Recently, Rosie bought a new desktop from NZXT. Here are my thoughts about NZXT, the new computer, and VR on it.

NZXT

I built my own desktop back in 2008, so I’m not unfamiliar with the process. However, since then things have changed slightly. Everything has RGB LEDs, liquid cooling is far more “consumer”, graphics cards have gotten a lot more powerful, etc.

I like NZXT as a service because they greatly reduce the number of choices you have. Maybe that’s a good thing, maybe not - it depends on how far down the “part picker” rabbit hole you want to go.

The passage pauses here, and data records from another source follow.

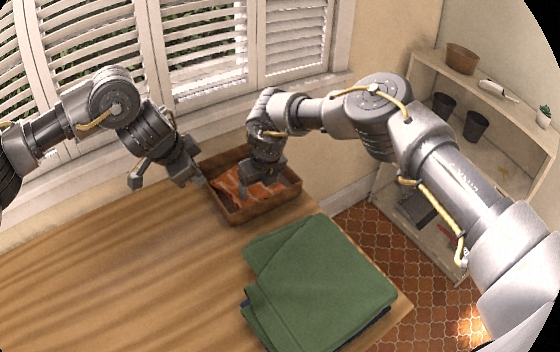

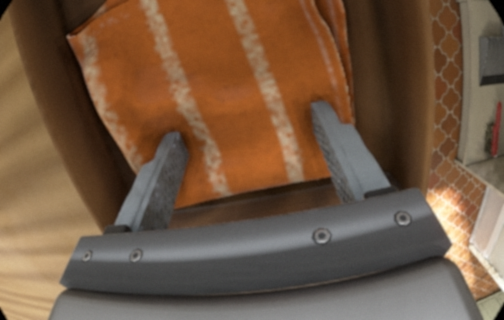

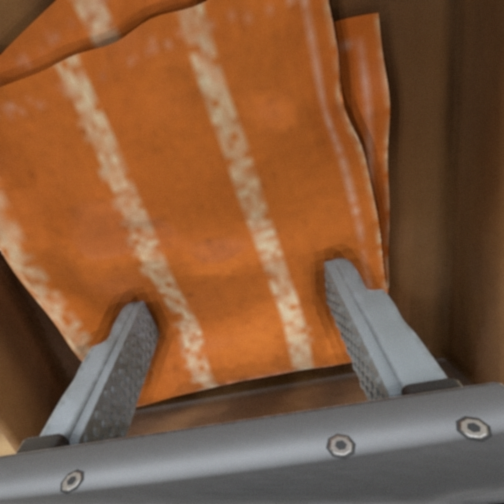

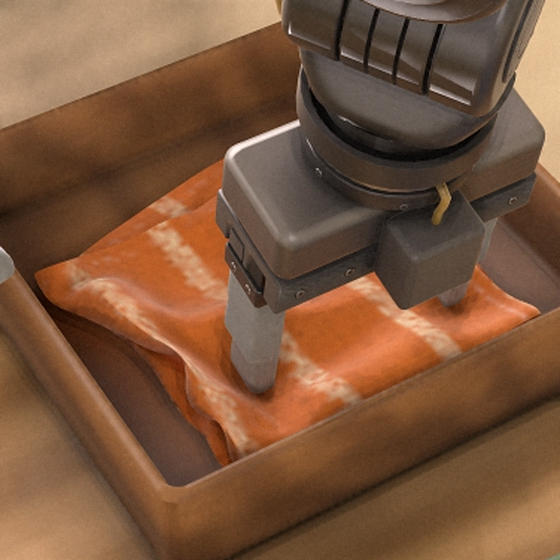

For us, it made sense to use the service because we didn’t really want to pick all the parts out of thousands and do the assembly ourselves. (I have horrifying memories of mounting the CPU cooler and thinking I was going to snap something in half.)

The only thing I have to say negatively about NZXT is that they use FedEx for shipping, which is almost universally bad. In our case, the initial delivery estimate was on a Sunday, and the Monday after was a holiday - hooray all day gaming! Or so we thought. Turns out, that method of FedEx shipping never delivers on a Sunday. They didn’t deliver on Monday either - at least not our package (maybe they knew our leasing office would be closed and decided not to deliver). It finally got delivered Tuesday night (after sitting in a nearby town since early Sunday morning).

Benchmark / Stress Test

While waiting for all the video games to download, I decided to try some benchmark applications. I don’t have actual numbers here because, well it doesn’t really matter that much to me. The applications I used as a stress test were prime95 and Folding @ Home. Prime95 is really good at maximizing CPU and RAM usage. Folding @ Home is really good at using the CPU and GPU to their fullest extent, but it doesn’t consume RAM nearly as much.

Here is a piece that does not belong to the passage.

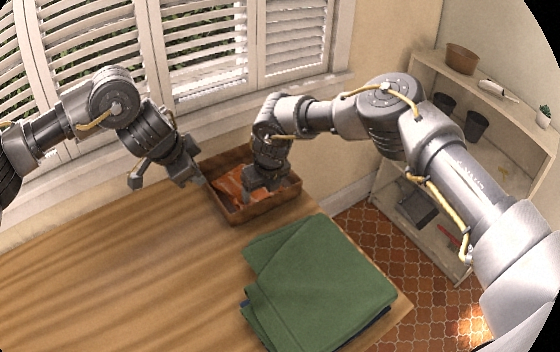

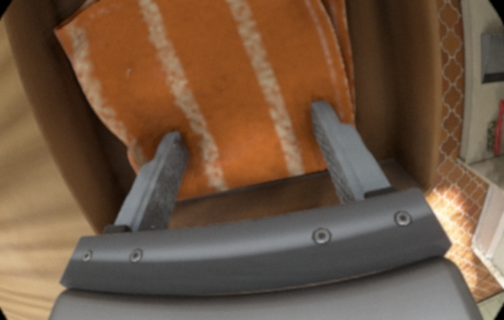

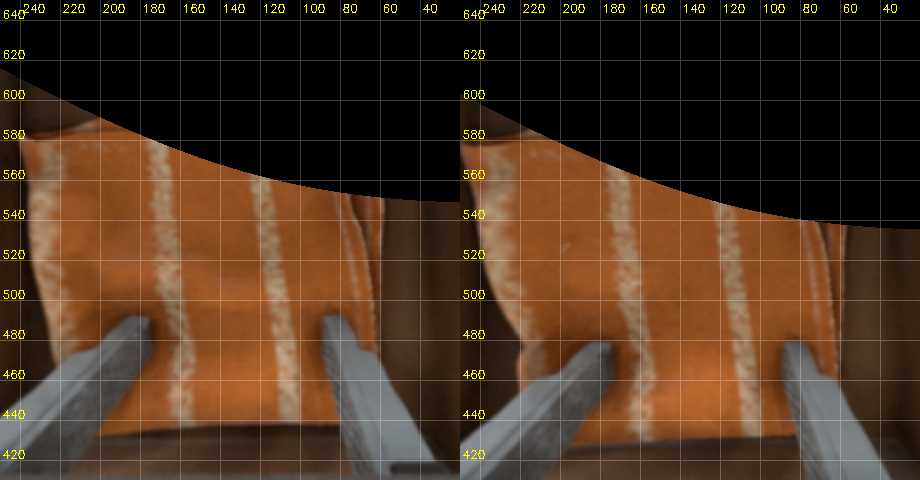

In both cases, the results that I was most interested in were temperatures (and power draw).

Going full tilt, my laptop CPU would easily hit 100°C and start to thermally throttle. The GPU can also easily hit 90°C if I pushed it. Pretty bad, IMO, but it is a laptop with a weird cooling flow.

The desktop, however, performed amazingly. Even with the CPU and GPU going at 100%, it never broke 65°C on the CPU and 75°C on the GPU. Even the fans barely made noise.

At the fullest utilization, the system pulls ~300W, which is pretty good for the amount of work it’s doing. My desktop from 2008 would idle around that power draw, and could peak around 600W.

Half-Life: Alyx

The biggest thing I was looking forward to was using the new desktop for VR instead of my laptop. The laptop had a laptop-grade RTX 2060, while the desktop is a full-sized RTX 3070. I knew it would handle VR better, but how much, I didn’t yet know.

TL;DR: It’s a lot better!

The first improvement I was able to see was that the loading screens were much smoother. On my laptop, they’d take ~10-30 seconds before the headset tracking would kick in. During that time, the screen would flicker to gray and not update when I moved my head. Very nausea inducing! On the desktop, that period was about 1 to 2 seconds. And the loading times overall we’re much lower.

The second improvement was that I was able to increase the graphics quality settings in game and not suffer much, if at all.

The last improvement I made, and was by far the most noticeable overall, was upping the HMD’s frame rate from 90 fps to 144 fps. This made the games much “smoother”, even if there were the occasional reprojected frames. This was especially noticeable in Beat Saber.

I’ve heard on Reddit that it’s possible to force the VR system into an every-other mode: the headset would run at 144 fps, but the game would be rendering at 72 fps, and every other frame is reprojected. Supposedly this is supposed to make it smoother (since the game has more time to render each frame) and the “interruption” of the reprojection is more consistent so it’s easier to ignore. I’ve not needed to do that yet, but it’s in my back pocket if I ever want to push things further.

Conclusion

We probably went overkill with the specs on this desktop, but we are planning on keeping it and not having to upgrade it for quite a long time. I’m also very happy with the VR performance on the RTX 3070 (specifically for Half-Life: Alyx and Beat Saber).